Ondertussen wordt in het consortium ook al nagedacht over de financiering na de huidige periode van 6 jaar. “Als we in deze periode relevante output kunnen genereren, kunnen we laten zien wat we in staat zijn te bereiken met de aanpak die we hebben gekozen”, zegt Van den Reek. “Dat zal voor partijen die fondsen beschikbaar stellen heel belangrijk zijn. Nu richten we ons op het vinden van de biomarker. Maar in later stadium willen we natuurlijk ook onderzoeken of die toepasbaar en kosteneffectief is. Het is niet de bedoeling dat dit na 6 jaar stopt. Het moet nadrukkelijk een opstap zijn naar iets blijvends.”
8 werkpakketten
Het NGID-project is opgebouwd uit 8 werkpakketten:
- Data-infrastructuur: de bijdrage van dit werkpakket aan NGID is het ondersteunen van de onderzoekers in het FAIR maken van hun data.
- Molecular(omics) platform: in dit werkpakket worden invasieve en non-invasieve state-of-the-art meetmethoden ontwikkeld en toegepast, met als doel op moleculaire schaal verschillen en overeenkomsten tussen de 6 ziektebeelden vast te leggen.
- Patiëntperspectieven en psychologische markers: in dit werkpakket wordt gestreefd naar een diepgaander inzicht in de invloed van psychologische factoren op behandeluitkomsten bij patiënten.

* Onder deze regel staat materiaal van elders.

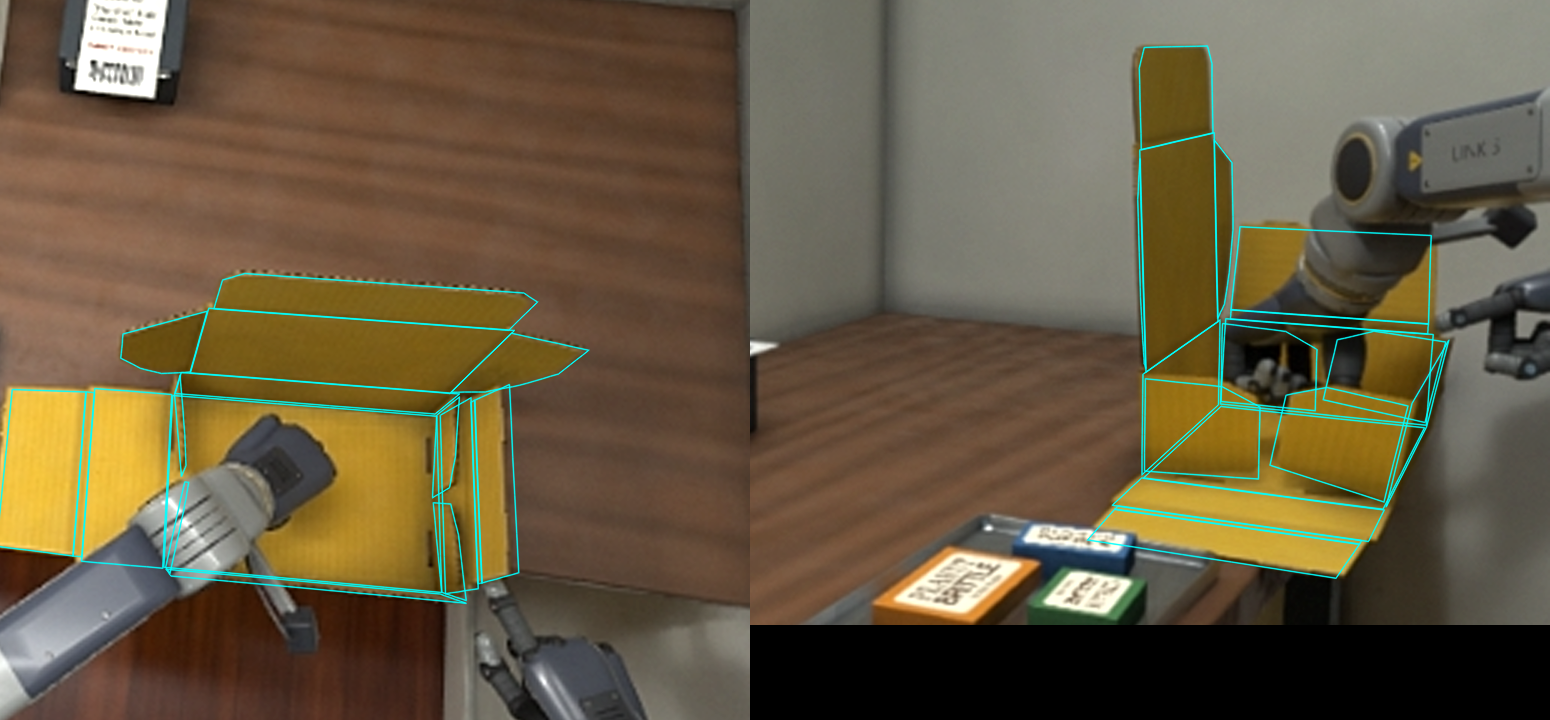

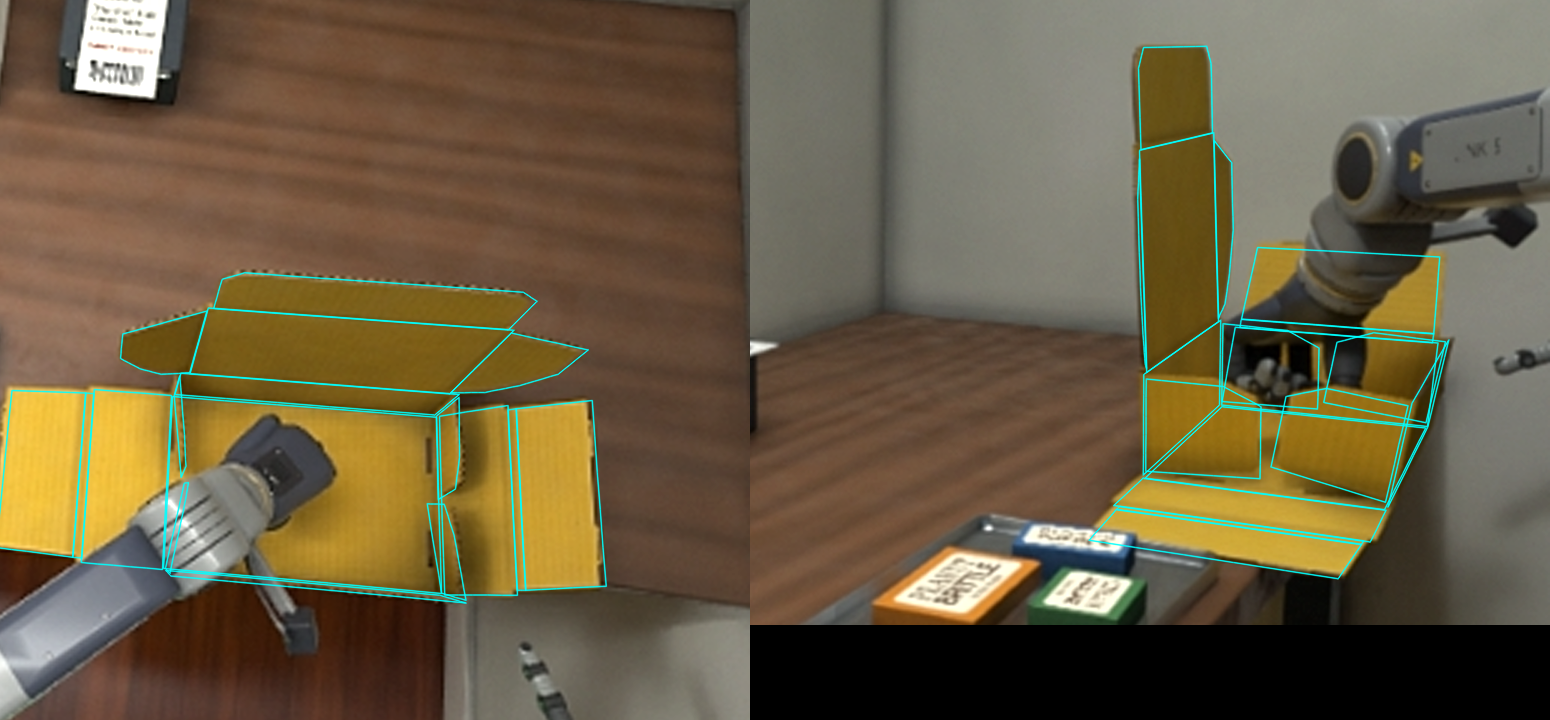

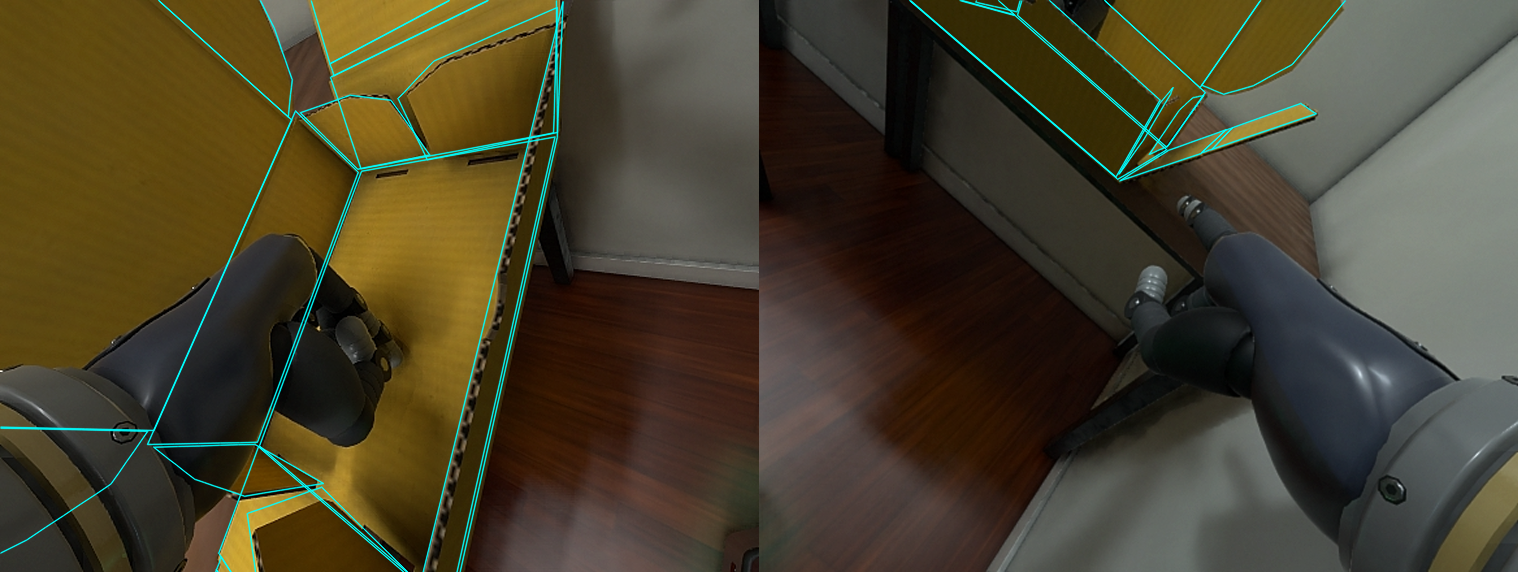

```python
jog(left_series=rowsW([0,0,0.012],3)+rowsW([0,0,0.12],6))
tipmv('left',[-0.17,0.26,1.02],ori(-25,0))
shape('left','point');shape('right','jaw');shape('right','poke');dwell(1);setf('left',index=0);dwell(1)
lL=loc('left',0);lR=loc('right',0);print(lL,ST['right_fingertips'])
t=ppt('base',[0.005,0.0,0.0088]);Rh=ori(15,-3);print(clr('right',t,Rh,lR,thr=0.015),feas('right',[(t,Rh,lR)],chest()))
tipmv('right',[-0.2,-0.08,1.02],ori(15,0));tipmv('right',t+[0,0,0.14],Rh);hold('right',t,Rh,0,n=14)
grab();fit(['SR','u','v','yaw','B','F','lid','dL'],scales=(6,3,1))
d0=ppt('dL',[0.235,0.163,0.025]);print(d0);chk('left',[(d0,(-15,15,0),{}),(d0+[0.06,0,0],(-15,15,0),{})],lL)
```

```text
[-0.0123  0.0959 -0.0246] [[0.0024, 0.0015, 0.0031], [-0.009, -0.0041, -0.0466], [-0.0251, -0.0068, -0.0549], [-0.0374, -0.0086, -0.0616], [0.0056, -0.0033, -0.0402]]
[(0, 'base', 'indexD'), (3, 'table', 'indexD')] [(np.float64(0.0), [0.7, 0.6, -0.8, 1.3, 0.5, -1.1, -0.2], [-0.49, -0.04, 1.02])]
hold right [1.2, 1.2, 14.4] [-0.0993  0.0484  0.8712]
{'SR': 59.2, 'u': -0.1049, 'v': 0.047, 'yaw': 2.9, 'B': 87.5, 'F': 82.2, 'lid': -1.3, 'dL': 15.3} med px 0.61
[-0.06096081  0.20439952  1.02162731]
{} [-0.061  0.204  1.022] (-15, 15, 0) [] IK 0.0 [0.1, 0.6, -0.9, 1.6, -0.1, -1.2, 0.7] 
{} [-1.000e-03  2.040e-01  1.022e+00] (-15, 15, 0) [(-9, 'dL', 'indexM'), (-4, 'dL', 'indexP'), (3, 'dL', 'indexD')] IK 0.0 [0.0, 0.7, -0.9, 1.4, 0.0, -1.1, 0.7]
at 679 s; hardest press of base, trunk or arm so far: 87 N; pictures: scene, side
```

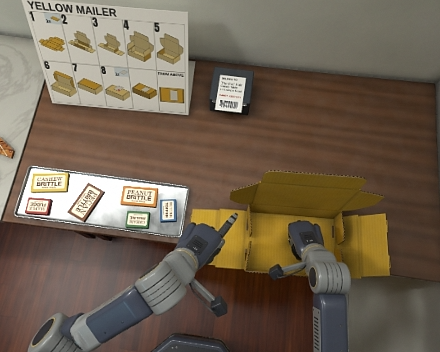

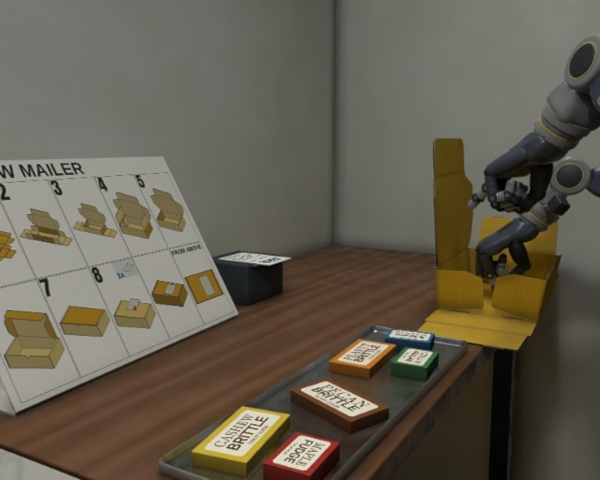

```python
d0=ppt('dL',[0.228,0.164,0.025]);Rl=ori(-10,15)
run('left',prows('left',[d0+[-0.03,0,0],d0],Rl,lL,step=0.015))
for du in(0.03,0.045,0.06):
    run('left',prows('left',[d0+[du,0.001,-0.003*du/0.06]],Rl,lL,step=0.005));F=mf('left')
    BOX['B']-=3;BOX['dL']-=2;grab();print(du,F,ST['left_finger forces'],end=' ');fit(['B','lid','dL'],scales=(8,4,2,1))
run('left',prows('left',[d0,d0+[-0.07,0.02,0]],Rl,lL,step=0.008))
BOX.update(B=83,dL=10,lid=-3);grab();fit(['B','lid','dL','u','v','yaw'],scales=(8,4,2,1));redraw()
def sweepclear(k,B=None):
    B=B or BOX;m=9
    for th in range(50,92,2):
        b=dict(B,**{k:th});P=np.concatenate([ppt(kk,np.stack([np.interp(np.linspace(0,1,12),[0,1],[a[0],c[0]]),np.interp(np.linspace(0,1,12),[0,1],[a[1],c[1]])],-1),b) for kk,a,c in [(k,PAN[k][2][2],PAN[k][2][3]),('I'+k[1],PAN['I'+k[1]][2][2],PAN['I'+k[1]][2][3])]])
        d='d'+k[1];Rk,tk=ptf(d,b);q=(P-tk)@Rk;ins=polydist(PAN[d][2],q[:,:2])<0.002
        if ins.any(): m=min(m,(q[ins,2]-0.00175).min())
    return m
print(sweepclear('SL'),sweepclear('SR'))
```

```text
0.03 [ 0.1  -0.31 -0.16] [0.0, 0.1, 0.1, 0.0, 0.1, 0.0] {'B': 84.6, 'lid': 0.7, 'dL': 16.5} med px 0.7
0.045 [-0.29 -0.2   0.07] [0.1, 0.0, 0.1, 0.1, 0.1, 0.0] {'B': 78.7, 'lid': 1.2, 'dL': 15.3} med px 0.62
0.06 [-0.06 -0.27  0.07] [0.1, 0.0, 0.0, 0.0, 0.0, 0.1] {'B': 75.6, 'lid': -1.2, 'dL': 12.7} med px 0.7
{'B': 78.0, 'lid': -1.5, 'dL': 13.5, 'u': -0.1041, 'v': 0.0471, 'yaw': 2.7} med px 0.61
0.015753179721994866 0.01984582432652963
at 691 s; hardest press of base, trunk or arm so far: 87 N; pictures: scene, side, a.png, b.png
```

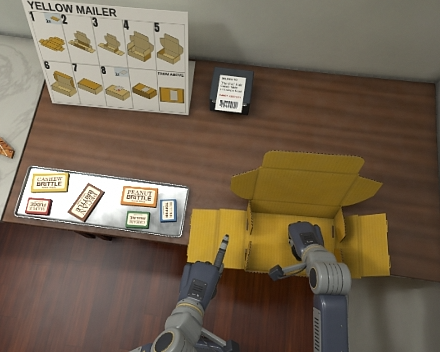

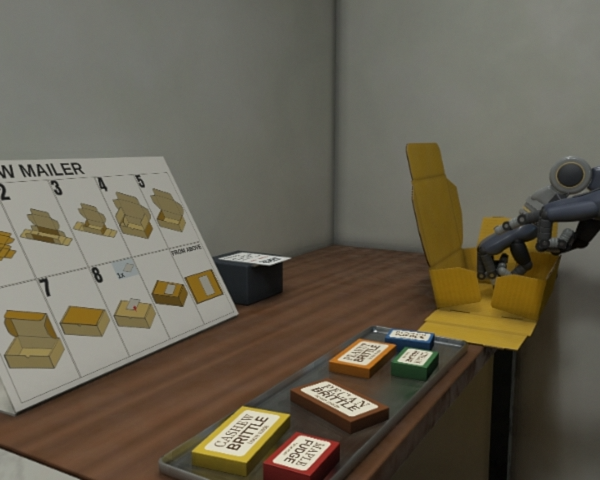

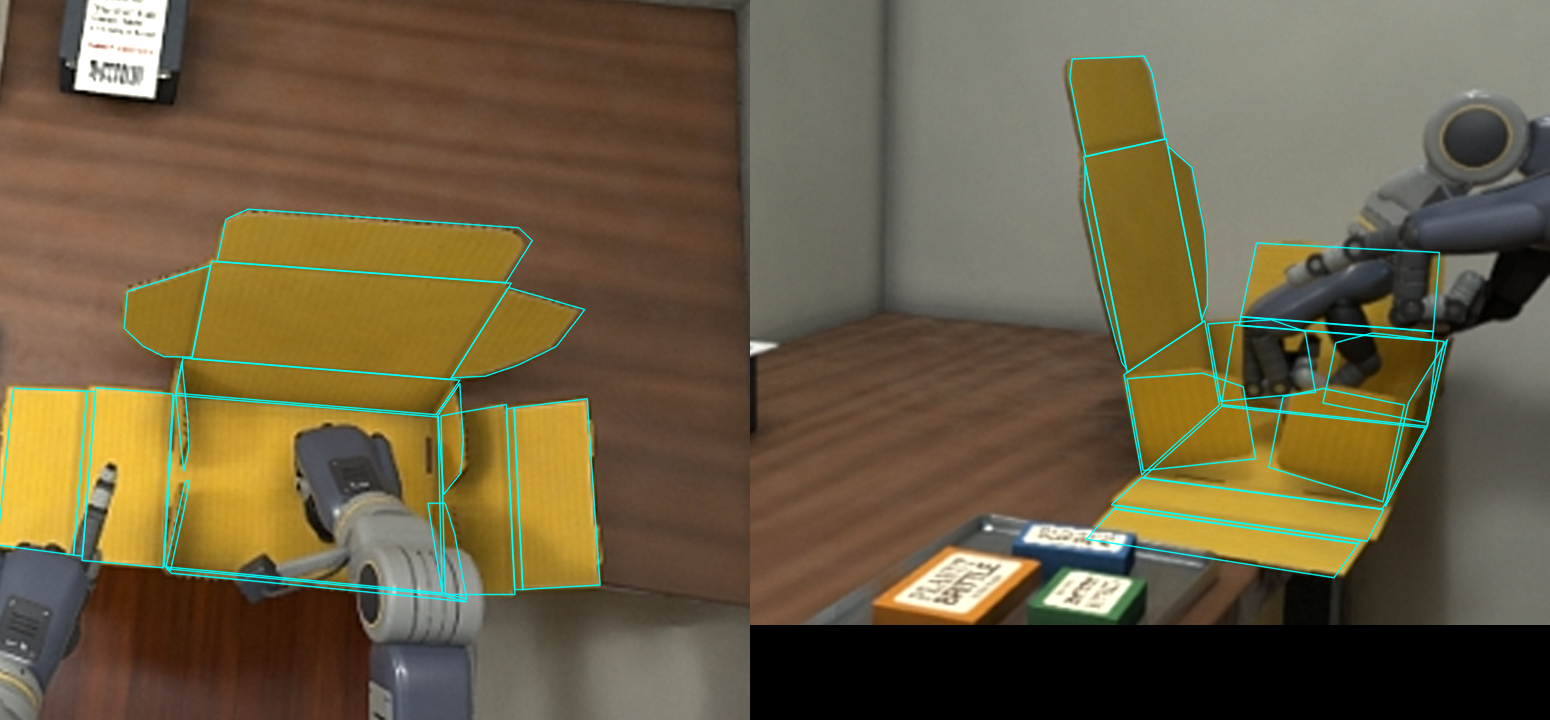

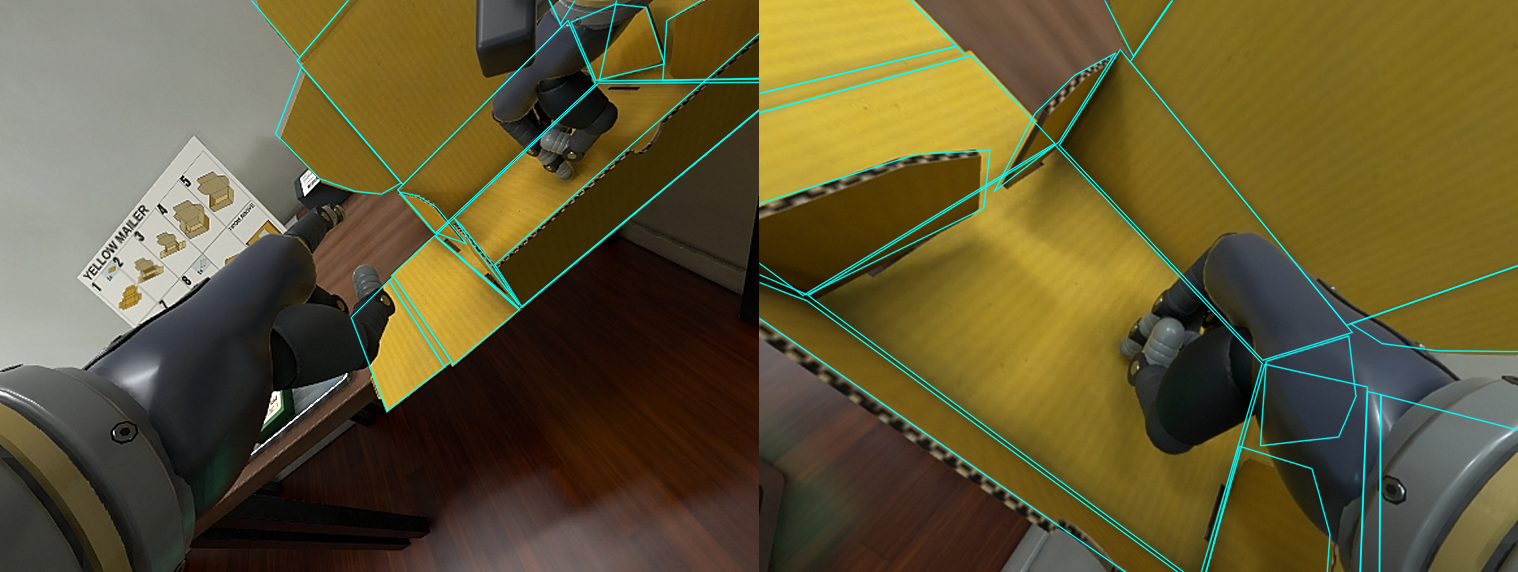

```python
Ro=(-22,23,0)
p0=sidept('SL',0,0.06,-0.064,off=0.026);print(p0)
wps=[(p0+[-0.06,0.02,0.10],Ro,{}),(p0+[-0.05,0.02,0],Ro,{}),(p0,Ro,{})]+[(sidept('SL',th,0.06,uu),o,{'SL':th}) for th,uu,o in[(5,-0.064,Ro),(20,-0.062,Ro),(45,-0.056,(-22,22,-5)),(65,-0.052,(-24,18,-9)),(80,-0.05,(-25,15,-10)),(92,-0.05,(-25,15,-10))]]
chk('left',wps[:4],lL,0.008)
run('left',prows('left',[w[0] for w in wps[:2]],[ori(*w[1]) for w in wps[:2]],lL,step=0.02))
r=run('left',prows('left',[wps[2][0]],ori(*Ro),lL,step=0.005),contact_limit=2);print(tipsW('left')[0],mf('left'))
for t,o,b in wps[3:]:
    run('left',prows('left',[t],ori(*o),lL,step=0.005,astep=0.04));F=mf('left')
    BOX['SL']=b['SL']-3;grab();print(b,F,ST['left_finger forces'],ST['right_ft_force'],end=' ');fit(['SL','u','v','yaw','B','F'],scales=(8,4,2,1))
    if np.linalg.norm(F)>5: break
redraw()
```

Daarnaast is het de bedoeling om ervoor te zorgen dat het project zo goed mogelijk aansluit bij de wensen, behoeften en ervaringen van dermatologen en vooral ook patiënten.
- Genereren van klinische data: hierbij gaat het om de prospectieve SKINERGY-trial die in dit artikel aan bod komt.
- Machine learning in de zoektocht naar biomarkers: dit werkpakket analyseert de hoeveelheid data die binnen NGID worden gegenereerd en die iets zeggen over de patiënt als geheel en biochemische processen in de huid en het immuunsysteem.
- Translationele ziektemodellen: dit werkpakket richt zich op de ontwikkeling van humane preklinische huidmodellen als belangrijke alternatieven voor het traditionele proefdieronderzoek.
- Tele-health: in dit werkpakket zullen klinische onderzoeken rechtstreeks thuis bij patiënten worden uitgevoerd.
- Implementatie, consolidatie en real world evidence: een van de hoofddoelen van dit werkpakket is betrokkenheid van alle stakeholders, met speciale aandacht voor de dermatoloog en de patiënt. Dit hangt rechtstreeks samen met het doel om te komen tot een nationale implementatie van de gevonden biomarkers in de dagelijkse praktijk, en het opzetten van een real-world evidence register waarin data van behandelingen in de klinische praktijk worden vastgelegd.